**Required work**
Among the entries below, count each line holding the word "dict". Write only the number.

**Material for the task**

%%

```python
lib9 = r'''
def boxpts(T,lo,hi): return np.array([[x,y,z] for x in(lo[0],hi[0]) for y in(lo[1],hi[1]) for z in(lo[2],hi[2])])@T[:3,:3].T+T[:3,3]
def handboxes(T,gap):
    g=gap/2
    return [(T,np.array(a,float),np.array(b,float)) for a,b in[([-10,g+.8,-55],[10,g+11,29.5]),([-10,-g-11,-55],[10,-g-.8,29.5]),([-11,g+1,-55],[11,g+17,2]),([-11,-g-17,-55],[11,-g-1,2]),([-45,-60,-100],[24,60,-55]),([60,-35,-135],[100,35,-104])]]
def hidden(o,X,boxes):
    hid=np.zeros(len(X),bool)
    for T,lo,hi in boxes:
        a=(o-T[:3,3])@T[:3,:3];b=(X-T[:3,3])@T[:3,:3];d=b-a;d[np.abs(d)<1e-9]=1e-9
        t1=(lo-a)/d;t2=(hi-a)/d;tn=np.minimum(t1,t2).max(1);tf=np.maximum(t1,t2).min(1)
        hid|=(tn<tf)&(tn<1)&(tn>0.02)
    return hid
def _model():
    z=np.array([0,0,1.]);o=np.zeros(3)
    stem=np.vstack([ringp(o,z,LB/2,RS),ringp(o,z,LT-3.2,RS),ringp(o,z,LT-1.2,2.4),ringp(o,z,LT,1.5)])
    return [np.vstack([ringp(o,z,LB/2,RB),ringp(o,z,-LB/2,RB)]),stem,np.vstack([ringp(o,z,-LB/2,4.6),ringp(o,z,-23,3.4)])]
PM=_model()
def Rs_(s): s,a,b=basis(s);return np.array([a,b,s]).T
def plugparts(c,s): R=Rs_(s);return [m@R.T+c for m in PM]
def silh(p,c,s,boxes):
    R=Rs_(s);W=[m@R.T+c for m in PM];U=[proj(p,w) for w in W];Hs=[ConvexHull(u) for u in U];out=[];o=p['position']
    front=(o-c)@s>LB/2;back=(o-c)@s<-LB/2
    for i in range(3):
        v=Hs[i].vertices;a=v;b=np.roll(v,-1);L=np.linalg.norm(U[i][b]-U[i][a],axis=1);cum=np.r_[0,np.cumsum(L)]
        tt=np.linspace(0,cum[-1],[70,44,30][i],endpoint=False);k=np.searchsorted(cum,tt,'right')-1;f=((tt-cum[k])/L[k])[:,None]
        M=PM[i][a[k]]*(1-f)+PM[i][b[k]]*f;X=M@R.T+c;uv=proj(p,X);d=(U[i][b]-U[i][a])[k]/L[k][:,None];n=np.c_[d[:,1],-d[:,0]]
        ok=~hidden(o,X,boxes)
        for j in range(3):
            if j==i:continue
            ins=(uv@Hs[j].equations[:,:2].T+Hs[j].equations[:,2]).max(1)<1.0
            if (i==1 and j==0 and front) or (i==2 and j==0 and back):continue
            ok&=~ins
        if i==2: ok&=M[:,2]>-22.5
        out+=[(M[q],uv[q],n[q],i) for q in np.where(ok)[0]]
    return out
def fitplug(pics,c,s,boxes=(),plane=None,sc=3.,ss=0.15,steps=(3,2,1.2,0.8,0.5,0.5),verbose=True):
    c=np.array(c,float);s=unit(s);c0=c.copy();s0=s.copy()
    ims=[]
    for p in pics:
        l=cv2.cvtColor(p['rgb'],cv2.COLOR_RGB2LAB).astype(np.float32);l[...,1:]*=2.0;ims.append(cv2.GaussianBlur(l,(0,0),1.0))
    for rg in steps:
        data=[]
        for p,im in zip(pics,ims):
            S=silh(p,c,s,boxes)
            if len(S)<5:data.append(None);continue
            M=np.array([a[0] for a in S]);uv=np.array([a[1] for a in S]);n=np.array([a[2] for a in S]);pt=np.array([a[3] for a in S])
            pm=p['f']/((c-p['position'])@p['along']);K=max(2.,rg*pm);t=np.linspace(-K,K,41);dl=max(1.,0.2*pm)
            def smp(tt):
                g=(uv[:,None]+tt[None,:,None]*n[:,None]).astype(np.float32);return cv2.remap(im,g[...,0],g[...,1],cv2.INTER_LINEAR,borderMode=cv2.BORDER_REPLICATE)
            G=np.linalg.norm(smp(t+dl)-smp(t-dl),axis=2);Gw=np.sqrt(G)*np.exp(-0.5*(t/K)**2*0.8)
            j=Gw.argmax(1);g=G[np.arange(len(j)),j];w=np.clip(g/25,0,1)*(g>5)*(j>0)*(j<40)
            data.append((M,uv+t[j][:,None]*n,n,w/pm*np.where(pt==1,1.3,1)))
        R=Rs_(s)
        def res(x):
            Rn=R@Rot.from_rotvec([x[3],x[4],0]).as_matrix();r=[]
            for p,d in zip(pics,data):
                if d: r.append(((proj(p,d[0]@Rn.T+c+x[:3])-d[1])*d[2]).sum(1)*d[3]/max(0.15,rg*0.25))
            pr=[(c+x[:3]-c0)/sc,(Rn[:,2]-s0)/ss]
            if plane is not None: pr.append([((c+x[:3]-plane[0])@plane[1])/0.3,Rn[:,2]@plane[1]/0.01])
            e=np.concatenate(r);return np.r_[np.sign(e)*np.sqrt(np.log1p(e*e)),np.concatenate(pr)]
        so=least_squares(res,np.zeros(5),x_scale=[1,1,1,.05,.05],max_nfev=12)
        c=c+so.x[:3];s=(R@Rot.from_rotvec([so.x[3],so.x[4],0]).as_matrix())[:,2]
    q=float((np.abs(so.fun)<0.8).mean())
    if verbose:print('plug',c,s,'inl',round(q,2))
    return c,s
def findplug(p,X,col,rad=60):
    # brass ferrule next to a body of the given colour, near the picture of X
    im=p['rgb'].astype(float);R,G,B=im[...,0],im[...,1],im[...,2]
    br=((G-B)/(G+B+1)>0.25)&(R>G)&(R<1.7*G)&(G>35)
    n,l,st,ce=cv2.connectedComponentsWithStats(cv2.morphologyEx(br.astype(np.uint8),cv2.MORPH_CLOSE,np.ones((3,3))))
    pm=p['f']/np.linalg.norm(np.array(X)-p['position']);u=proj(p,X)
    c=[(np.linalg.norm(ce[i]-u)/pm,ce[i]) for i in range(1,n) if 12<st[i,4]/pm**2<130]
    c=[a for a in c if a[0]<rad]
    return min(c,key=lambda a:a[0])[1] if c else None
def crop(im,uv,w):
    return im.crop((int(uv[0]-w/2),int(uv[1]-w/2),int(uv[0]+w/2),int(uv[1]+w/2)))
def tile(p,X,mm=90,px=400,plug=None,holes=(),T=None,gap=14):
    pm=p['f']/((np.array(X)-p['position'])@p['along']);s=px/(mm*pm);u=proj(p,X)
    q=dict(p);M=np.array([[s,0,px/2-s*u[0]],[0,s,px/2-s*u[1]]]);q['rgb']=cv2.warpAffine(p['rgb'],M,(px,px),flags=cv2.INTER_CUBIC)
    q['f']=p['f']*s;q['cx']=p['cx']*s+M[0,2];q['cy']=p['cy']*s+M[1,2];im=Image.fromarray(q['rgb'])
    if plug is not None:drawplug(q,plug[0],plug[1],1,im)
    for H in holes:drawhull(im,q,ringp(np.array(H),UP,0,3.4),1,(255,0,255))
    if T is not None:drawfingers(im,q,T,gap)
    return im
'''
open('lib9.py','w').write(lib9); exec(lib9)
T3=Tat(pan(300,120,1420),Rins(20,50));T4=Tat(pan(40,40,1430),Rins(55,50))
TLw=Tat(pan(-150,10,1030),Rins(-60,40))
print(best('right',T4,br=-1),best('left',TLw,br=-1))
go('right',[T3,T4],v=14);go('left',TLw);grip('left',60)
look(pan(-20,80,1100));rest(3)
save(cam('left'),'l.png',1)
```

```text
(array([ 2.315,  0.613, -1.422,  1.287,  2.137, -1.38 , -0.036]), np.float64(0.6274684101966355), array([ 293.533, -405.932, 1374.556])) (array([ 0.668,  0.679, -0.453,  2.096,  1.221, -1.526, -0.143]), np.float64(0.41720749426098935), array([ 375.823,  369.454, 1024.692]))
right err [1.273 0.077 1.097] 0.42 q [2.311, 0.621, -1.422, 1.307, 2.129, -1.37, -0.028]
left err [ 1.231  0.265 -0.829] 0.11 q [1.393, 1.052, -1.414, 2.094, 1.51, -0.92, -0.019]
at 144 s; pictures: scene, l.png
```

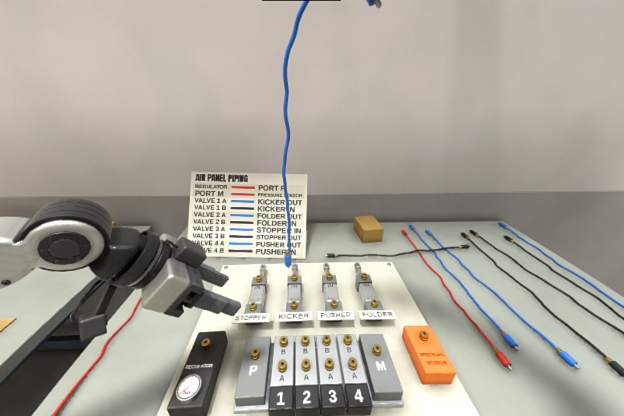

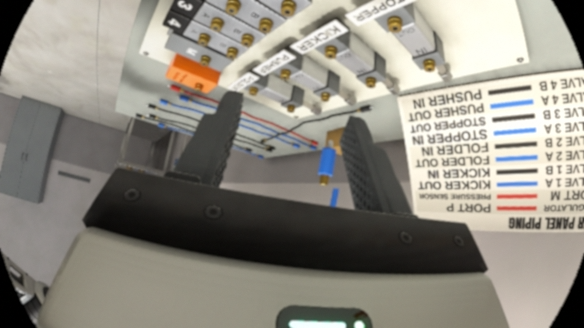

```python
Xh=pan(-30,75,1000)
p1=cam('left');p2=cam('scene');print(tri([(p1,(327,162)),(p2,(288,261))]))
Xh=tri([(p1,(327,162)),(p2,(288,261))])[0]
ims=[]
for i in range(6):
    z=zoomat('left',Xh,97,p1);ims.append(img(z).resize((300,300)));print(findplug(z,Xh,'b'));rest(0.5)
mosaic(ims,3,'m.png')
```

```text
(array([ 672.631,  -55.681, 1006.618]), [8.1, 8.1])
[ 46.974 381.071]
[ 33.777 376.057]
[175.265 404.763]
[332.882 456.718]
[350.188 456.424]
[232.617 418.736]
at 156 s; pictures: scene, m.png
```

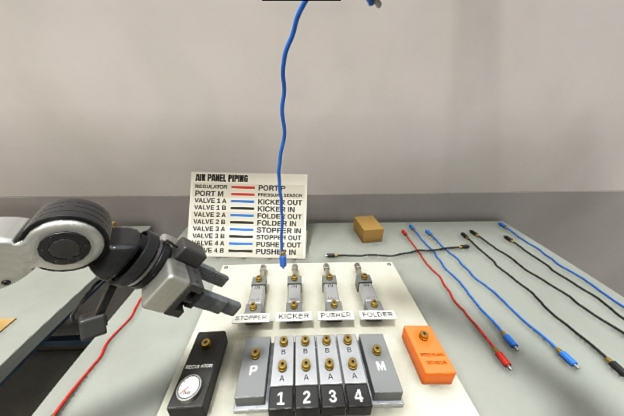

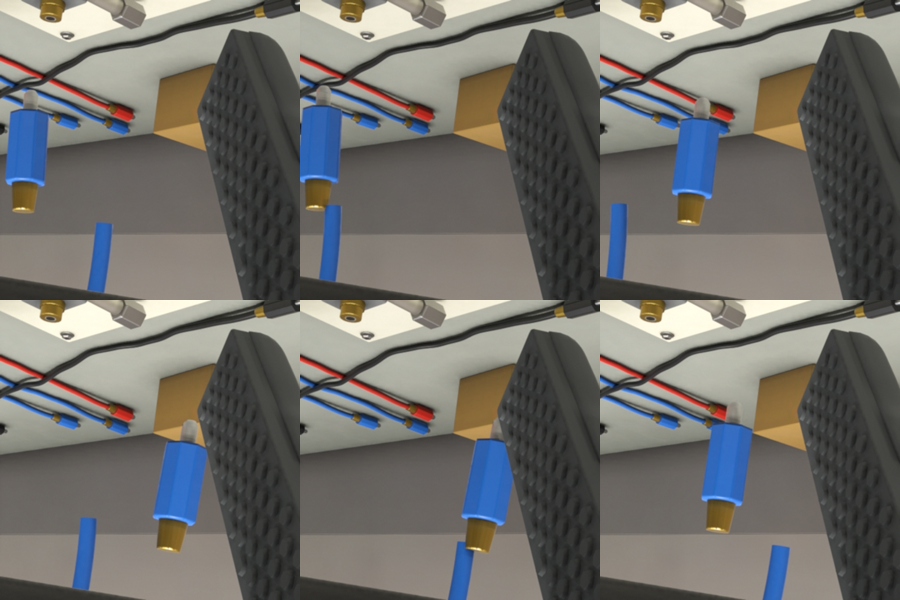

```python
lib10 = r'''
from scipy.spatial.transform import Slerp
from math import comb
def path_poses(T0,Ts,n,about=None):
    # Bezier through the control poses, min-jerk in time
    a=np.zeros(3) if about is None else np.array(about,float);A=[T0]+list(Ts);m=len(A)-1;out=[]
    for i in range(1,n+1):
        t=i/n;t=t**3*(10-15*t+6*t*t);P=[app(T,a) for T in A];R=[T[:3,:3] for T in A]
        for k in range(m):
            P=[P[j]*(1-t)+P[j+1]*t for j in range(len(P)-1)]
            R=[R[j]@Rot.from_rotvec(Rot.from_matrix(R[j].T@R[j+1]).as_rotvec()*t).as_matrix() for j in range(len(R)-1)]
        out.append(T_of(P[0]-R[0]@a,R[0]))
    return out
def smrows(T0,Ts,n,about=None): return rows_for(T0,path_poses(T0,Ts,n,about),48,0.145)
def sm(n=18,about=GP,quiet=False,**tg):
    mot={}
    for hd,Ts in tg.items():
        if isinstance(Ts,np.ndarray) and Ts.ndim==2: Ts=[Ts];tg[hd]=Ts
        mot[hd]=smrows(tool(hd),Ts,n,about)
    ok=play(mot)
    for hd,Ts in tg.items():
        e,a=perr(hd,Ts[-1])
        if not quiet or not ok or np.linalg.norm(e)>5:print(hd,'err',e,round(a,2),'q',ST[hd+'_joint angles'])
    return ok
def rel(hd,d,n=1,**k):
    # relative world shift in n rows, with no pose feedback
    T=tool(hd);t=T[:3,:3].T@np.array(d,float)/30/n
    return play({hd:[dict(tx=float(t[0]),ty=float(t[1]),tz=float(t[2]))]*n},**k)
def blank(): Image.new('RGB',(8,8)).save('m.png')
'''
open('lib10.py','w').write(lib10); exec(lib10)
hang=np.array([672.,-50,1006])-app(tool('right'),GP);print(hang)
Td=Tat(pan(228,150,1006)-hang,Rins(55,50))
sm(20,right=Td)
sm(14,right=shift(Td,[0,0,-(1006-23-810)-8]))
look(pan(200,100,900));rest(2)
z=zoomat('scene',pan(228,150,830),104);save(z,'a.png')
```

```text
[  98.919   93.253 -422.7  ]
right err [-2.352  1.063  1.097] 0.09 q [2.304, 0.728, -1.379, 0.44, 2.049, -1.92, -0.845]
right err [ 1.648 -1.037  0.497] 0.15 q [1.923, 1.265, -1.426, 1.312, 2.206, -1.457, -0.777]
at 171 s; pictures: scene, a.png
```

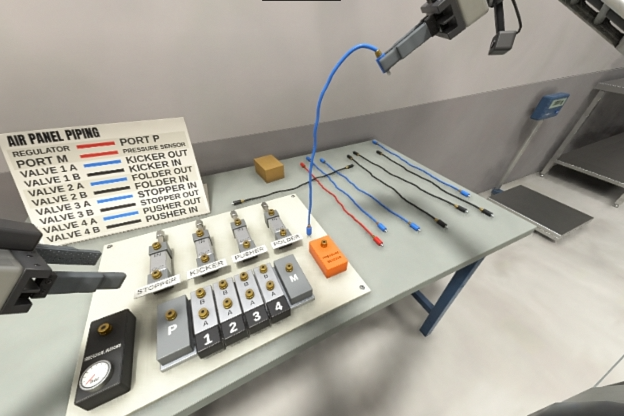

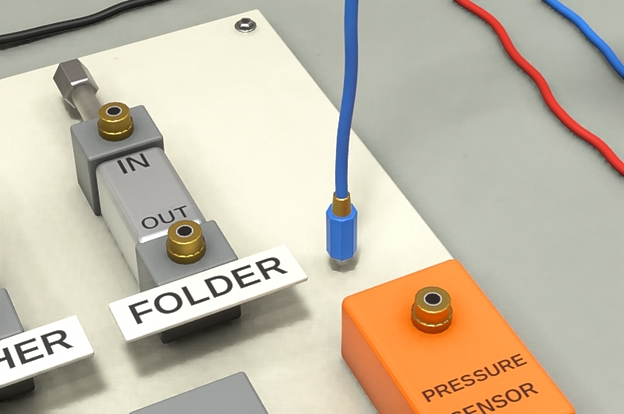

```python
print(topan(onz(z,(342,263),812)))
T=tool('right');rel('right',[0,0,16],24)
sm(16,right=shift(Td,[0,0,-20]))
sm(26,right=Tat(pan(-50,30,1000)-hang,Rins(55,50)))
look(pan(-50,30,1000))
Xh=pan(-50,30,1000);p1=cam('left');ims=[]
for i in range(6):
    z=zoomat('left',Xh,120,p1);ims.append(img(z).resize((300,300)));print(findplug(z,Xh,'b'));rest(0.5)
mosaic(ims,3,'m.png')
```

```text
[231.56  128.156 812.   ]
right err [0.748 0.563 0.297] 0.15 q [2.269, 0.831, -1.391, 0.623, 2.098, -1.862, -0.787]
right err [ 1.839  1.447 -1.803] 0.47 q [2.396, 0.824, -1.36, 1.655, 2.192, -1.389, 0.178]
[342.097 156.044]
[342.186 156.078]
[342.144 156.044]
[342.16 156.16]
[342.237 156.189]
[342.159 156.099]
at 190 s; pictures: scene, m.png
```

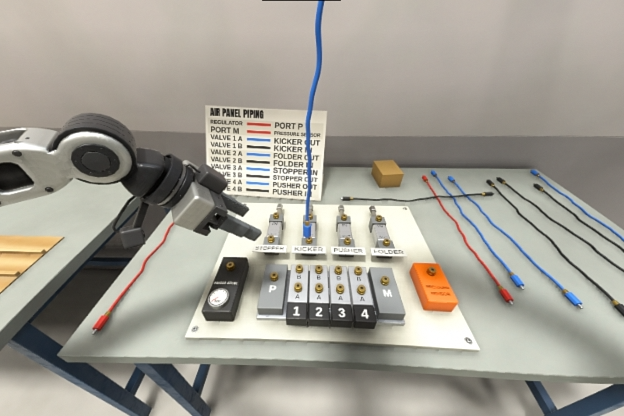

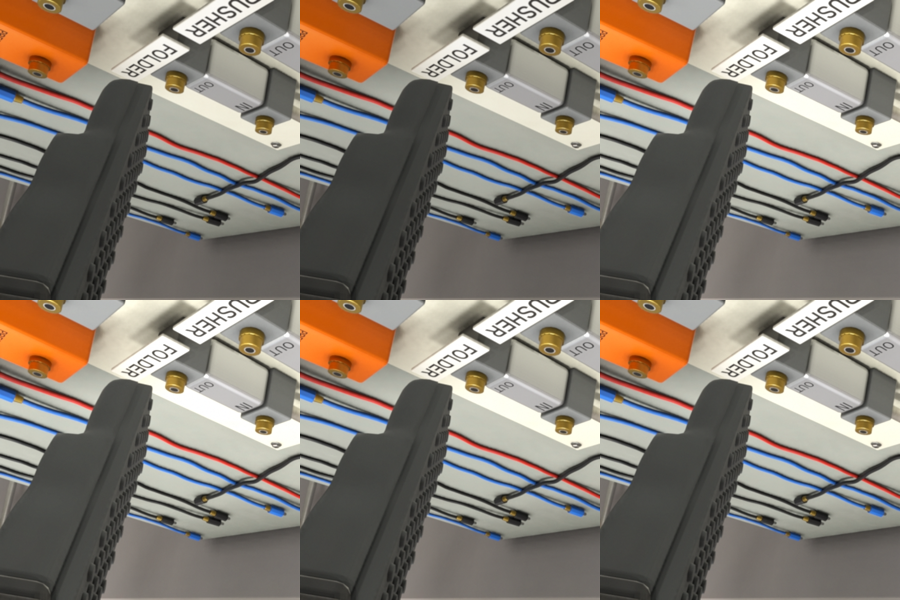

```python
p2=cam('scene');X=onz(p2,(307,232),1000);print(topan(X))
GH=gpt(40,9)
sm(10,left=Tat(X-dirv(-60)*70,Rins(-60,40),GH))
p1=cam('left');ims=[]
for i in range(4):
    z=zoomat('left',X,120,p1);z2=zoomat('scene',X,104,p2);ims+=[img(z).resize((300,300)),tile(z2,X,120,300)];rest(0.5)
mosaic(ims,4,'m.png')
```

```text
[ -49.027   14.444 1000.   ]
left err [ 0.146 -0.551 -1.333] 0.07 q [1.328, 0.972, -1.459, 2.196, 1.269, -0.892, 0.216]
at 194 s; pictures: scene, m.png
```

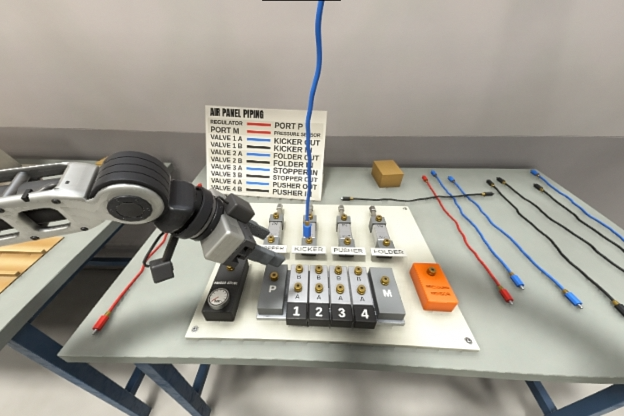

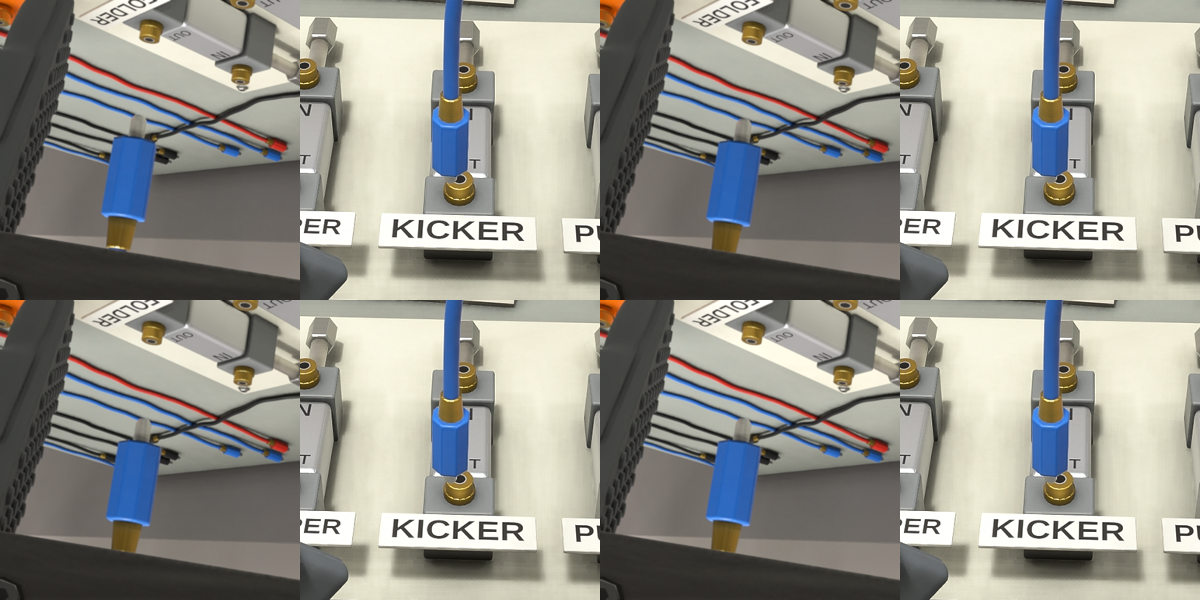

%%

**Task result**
2